The US and Russia are currently on good terms with these growing nuclear powers and it is important that their energy needs are addressed in a way consistent with international safety requirements. The evolving relationship between the US and India is an example of how the US can give a state incentives to keep to international regulations. India is to become a partner of the US in nuclear energy in exchange for guarantees of adherence to the highest standards of safety and security for its civilian facilities, with permanent inspections by the IAEA.

However, the US has not yet taken the lead on the issue of nuclear safety and remains focused on issues of terrorism and nuclear security.

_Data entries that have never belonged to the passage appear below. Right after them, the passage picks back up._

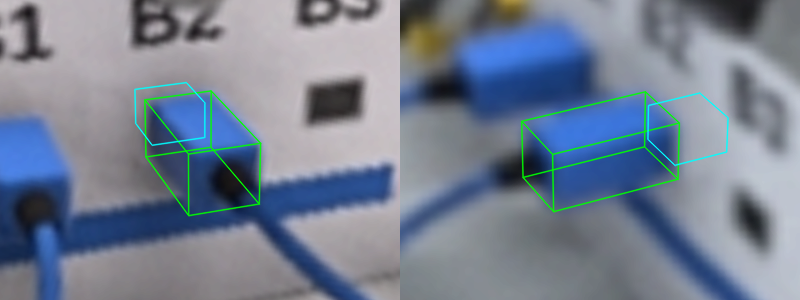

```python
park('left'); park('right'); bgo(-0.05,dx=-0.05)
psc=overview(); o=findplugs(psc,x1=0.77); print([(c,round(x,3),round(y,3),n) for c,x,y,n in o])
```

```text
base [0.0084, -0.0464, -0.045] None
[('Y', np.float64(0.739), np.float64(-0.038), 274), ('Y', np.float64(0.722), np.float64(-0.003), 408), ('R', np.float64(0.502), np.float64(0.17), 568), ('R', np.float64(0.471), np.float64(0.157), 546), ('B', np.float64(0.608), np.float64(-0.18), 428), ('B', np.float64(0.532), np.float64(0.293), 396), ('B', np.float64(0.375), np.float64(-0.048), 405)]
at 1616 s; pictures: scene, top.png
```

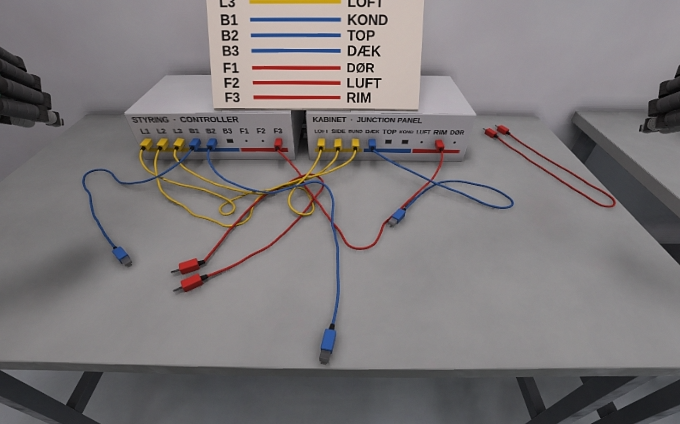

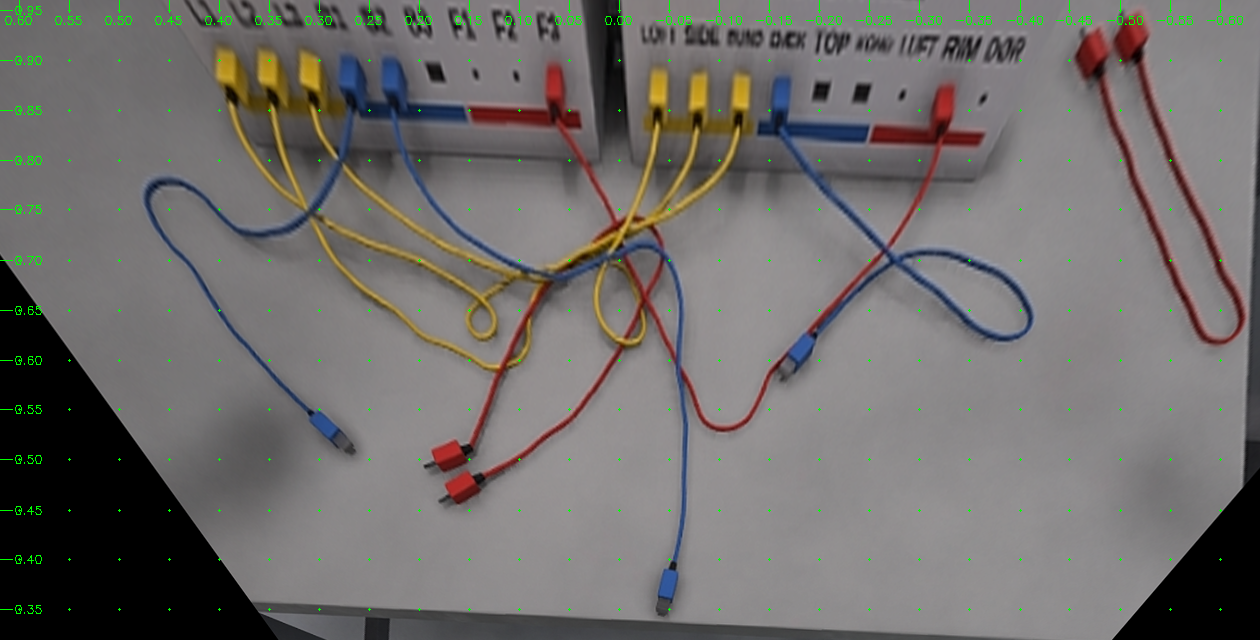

The 2007 budget allocated USD1.7 billion to preventing nuclear terrorism, while the Department of Energy's allocated USD3.7 billion of its budget (nearly 40 per cent) to nuclear security administration.

A mandate to act

The US is not necessarily the best placed to deal with international concerns of nuclear security. Rather, it should fall to international, non-aligned bodies to address the threat of nuclear accident and avert the possibility of a serious incident and its global consequences.

In a speech to mark the 20th anniversary of the Chernobyl disaster in April 2006, Mohammed El Baradei, director of the IAEA, drew attention to the importance of sharing information, setting clear safety standards, assisting with safety upgrades and reviewing operational performance. However, the IAEA has not made any significant moves to implement such measures and standardise safety. The IAEA has a mandate to ensure mistakes and lax procedures are not covered up.

The US cannot be relied upon to provide every country with incentives to adhere to recommendations and guidelines. These need to be replaced with international rules and obligations that the IAEA enforces.